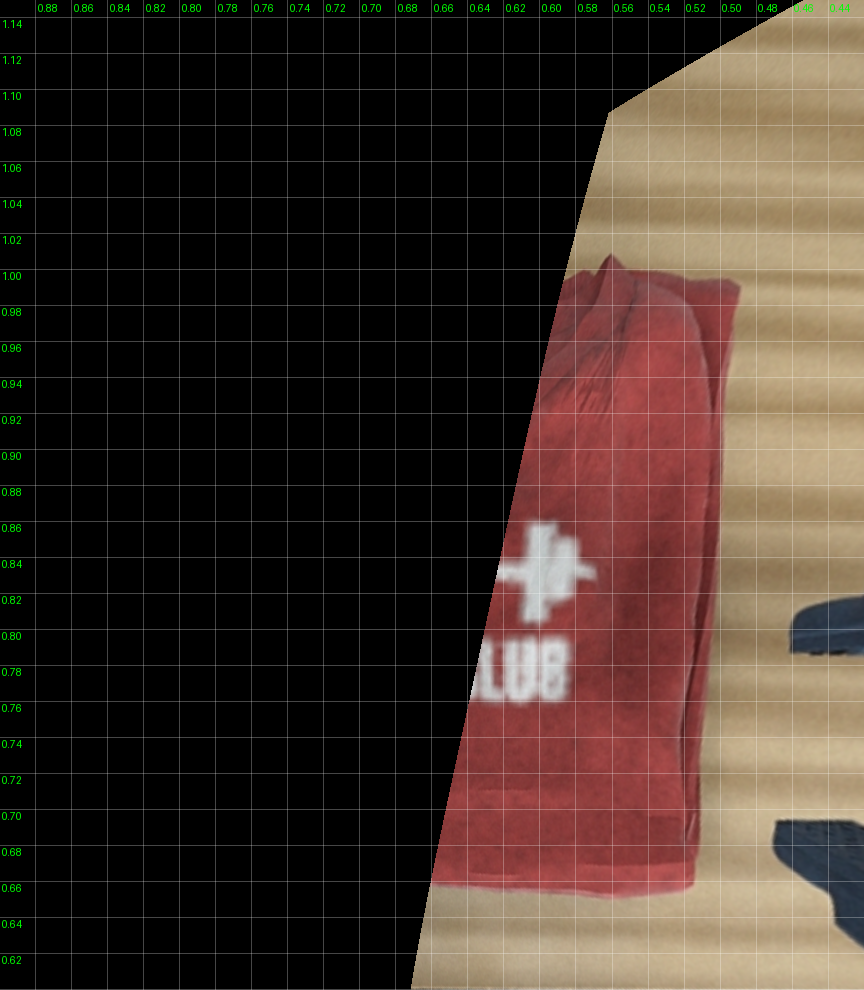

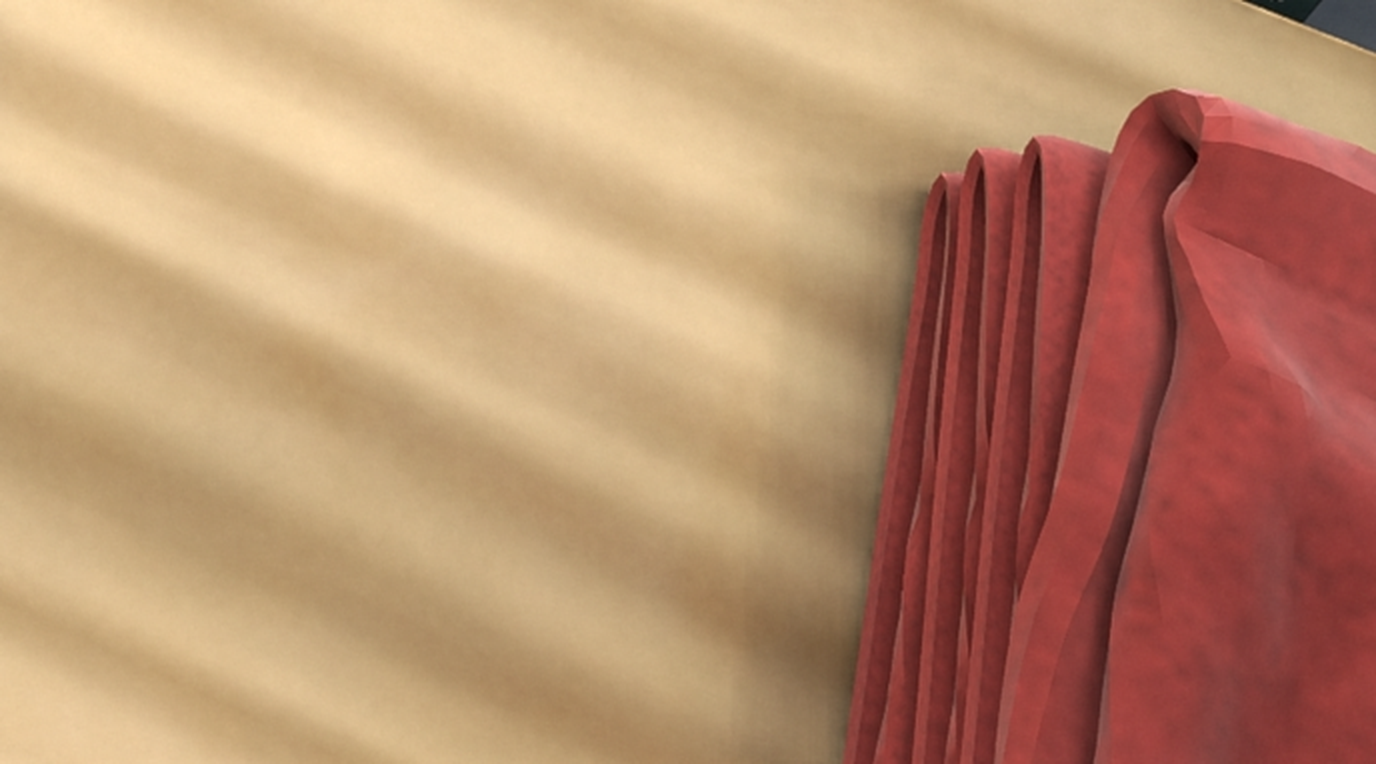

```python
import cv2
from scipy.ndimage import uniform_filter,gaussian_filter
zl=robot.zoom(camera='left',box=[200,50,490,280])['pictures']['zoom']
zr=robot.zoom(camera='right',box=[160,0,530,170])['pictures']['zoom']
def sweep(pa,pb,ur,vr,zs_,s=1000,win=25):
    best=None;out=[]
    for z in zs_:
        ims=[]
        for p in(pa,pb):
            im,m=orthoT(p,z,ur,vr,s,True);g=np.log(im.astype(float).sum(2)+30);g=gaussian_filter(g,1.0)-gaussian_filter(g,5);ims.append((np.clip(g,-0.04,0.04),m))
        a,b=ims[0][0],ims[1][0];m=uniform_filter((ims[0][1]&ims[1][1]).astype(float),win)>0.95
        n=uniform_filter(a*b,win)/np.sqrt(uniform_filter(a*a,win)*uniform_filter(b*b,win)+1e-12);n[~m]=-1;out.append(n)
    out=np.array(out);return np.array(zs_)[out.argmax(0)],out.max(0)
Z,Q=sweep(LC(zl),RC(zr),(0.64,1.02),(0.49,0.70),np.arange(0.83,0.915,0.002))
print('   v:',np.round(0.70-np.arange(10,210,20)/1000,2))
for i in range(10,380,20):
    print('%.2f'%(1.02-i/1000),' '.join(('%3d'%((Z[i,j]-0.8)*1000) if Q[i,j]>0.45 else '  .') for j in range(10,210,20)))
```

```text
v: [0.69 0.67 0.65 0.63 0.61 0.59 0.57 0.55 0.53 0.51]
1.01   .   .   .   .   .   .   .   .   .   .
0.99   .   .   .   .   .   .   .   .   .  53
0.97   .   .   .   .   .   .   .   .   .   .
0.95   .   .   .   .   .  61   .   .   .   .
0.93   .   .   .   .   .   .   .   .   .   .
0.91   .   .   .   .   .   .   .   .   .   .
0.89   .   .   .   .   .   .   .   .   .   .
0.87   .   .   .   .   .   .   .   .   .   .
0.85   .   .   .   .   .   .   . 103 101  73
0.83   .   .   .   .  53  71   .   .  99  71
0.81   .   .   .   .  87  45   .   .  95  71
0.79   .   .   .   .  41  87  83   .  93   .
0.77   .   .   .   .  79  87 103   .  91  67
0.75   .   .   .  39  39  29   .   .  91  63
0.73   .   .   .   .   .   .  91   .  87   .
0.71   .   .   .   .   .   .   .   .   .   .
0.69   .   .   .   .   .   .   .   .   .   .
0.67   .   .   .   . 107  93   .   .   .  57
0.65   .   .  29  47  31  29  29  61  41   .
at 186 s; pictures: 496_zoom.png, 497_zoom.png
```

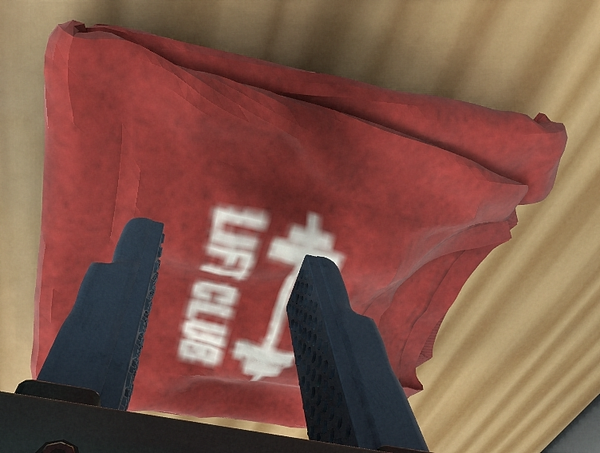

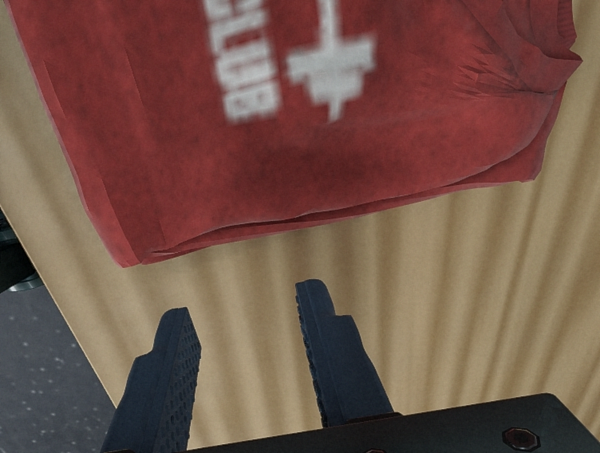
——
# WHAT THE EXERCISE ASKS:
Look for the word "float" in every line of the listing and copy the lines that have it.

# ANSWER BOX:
            im,m=orthoT(p,z,ur,vr,s,True);g=np.log(im.astype(float).sum(2)+30);g=gaussian_filter(g,1.0)-gaussian_filter(g,5);ims.append((np.clip(g,-0.04,0.04),m))
        a,b=ims[0][0],ims[1][0];m=uniform_filter((ims[0][1]&ims[1][1]).astype(float),win)>0.95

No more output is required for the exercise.